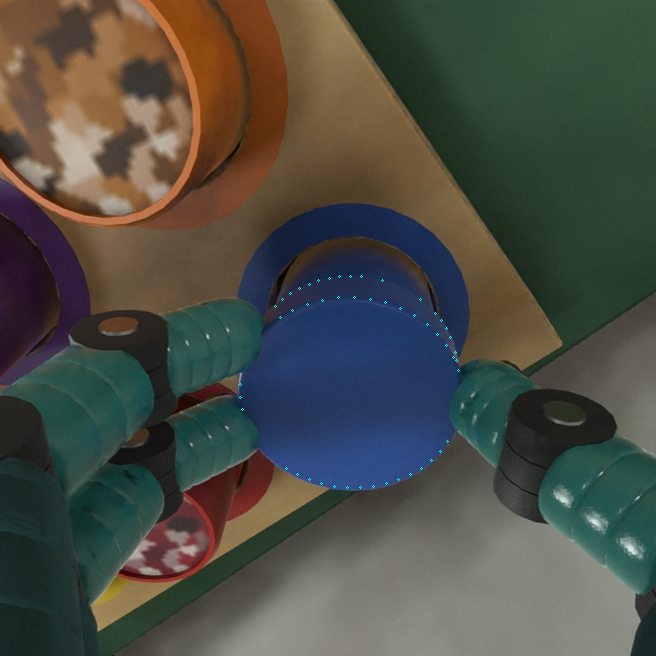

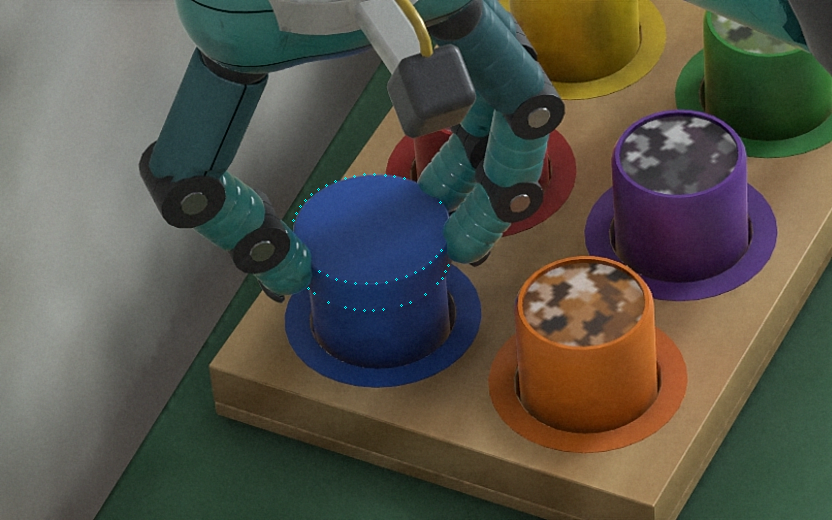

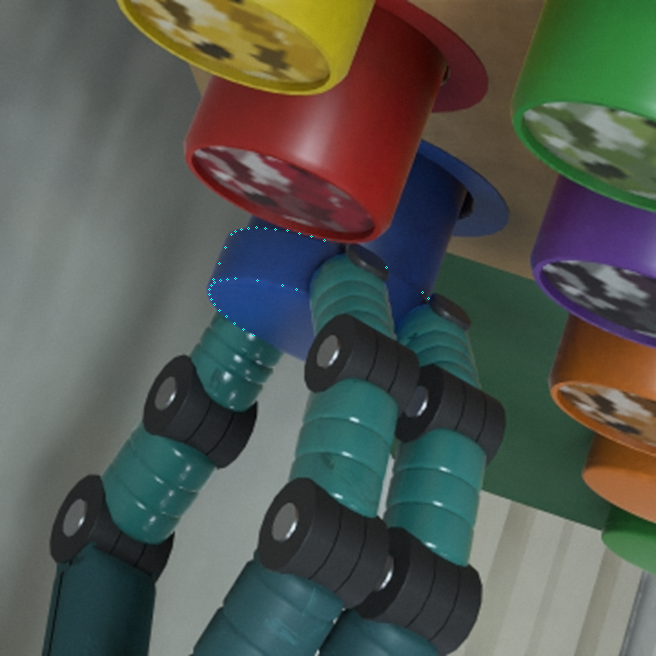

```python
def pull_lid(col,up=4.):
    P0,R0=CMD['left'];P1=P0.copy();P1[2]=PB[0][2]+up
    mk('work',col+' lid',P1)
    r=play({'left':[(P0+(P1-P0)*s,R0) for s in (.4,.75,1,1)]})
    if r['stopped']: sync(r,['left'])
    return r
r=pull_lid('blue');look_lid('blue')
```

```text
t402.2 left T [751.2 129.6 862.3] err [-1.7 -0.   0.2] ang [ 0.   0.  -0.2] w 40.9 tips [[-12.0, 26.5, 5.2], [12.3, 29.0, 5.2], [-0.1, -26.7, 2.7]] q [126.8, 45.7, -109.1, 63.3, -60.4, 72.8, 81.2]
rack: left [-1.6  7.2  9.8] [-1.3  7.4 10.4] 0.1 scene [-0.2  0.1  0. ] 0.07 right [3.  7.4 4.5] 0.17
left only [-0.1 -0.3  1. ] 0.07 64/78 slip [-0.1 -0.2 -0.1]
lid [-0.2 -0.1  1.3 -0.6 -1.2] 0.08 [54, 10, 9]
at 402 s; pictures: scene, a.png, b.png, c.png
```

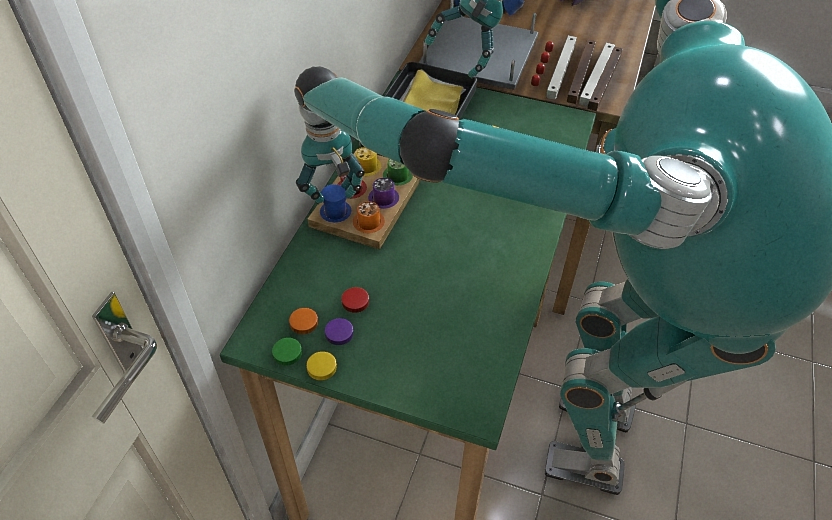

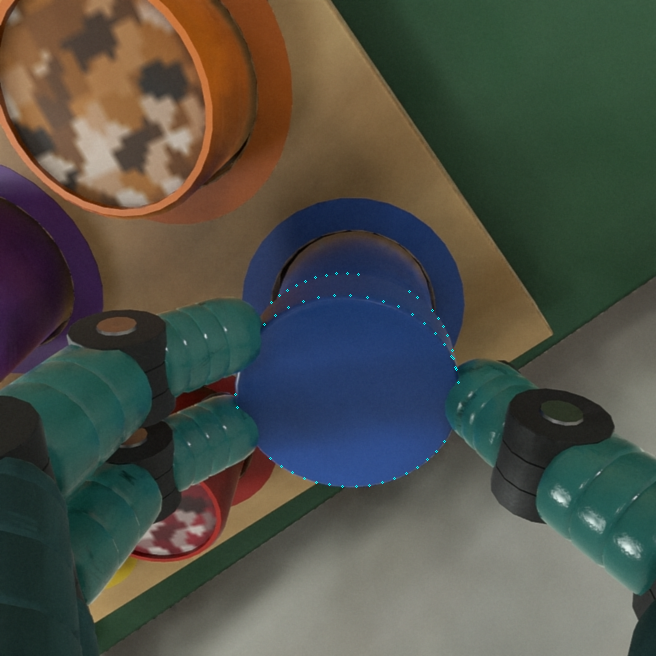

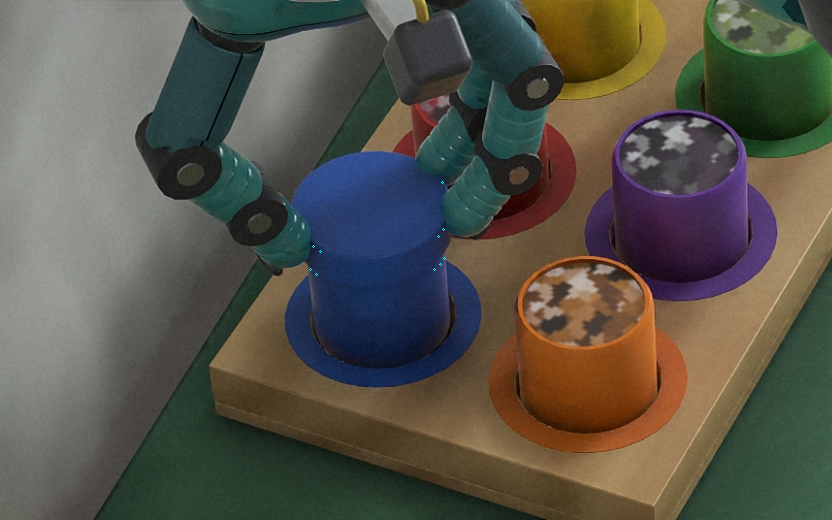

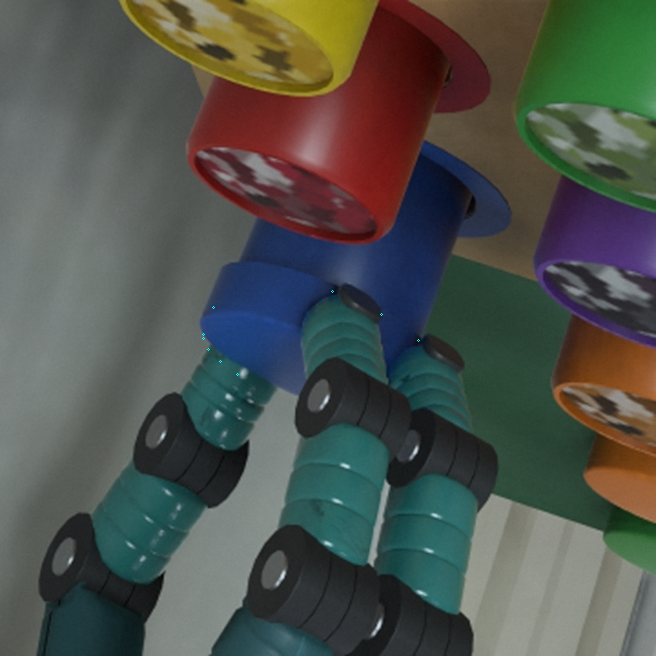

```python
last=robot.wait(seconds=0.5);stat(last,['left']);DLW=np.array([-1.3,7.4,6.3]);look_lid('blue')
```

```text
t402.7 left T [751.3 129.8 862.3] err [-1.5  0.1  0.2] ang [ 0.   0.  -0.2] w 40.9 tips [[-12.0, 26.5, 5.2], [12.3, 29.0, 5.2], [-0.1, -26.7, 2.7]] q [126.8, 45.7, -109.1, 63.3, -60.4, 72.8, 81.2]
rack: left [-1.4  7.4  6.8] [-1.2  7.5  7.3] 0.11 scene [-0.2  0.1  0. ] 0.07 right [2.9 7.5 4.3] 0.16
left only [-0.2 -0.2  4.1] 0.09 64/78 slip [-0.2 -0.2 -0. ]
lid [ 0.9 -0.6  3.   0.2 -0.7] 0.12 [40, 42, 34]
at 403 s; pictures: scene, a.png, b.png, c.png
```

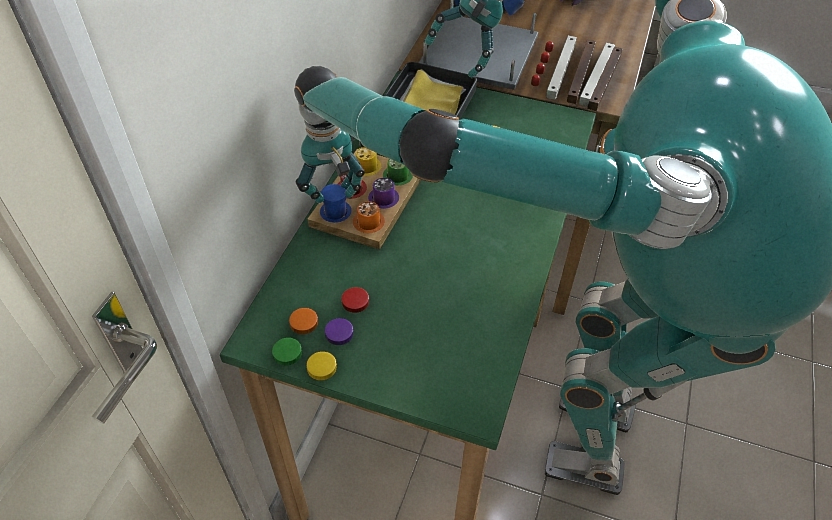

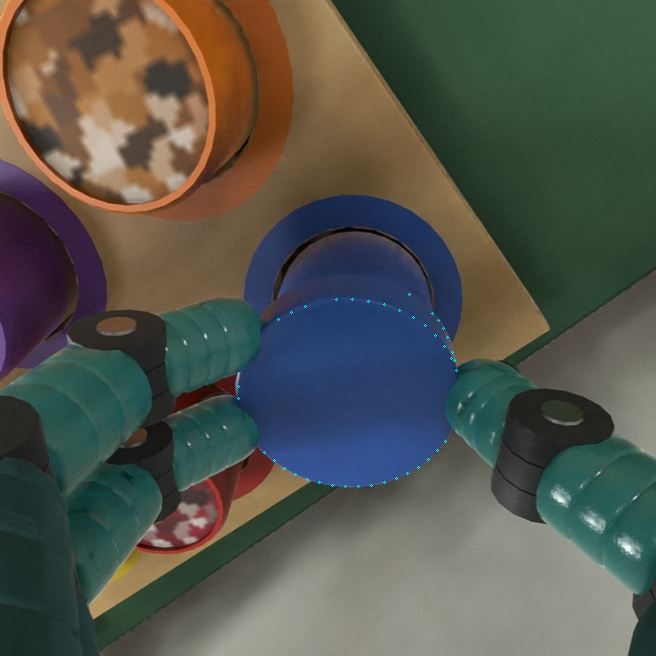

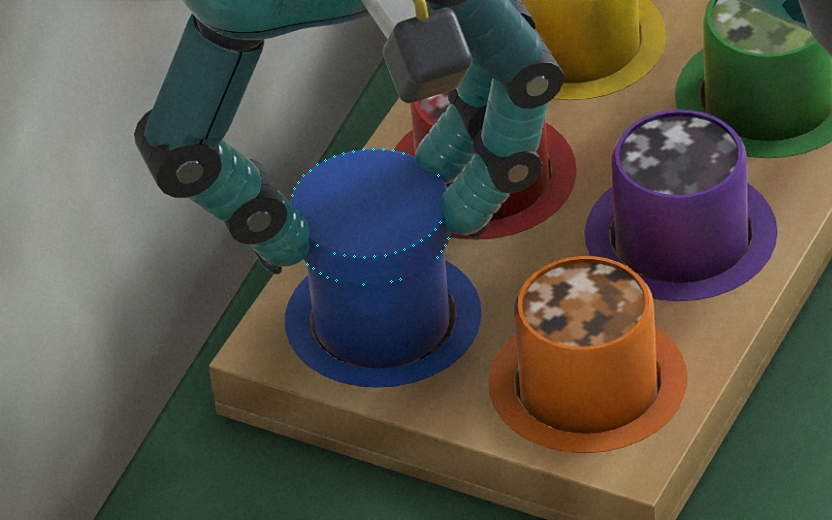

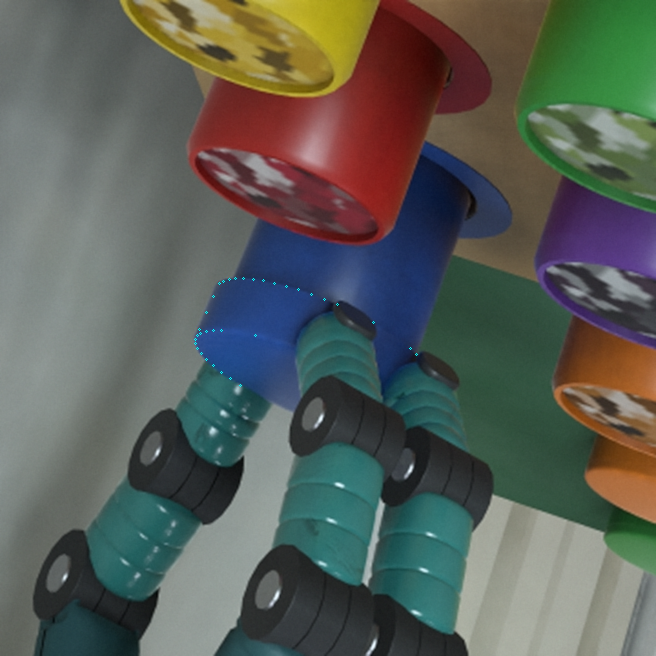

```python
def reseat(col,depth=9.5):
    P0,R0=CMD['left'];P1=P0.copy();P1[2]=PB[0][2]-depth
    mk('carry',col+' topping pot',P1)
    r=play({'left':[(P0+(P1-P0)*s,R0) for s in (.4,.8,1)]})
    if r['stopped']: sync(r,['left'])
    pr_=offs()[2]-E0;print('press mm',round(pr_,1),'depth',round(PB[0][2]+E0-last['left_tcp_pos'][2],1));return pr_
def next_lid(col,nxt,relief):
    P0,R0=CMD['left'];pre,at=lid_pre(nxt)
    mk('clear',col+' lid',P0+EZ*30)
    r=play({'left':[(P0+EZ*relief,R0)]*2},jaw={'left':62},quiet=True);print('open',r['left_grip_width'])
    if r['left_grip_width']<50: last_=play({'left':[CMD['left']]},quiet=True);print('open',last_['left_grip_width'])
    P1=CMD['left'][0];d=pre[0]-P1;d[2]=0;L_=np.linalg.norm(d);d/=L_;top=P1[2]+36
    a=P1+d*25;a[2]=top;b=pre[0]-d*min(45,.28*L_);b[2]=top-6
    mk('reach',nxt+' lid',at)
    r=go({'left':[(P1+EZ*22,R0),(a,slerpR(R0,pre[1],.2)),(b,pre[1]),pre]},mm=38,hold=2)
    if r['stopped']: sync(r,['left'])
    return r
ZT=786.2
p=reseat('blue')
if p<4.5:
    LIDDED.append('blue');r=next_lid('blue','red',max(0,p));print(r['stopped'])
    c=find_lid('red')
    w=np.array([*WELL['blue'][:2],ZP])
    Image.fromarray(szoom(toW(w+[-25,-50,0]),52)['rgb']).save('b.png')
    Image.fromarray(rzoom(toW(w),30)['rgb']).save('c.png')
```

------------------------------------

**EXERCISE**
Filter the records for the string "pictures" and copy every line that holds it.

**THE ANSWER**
at 402 s; pictures: scene, a.png, b.png, c.png
at 403 s; pictures: scene, a.png, b.png, c.png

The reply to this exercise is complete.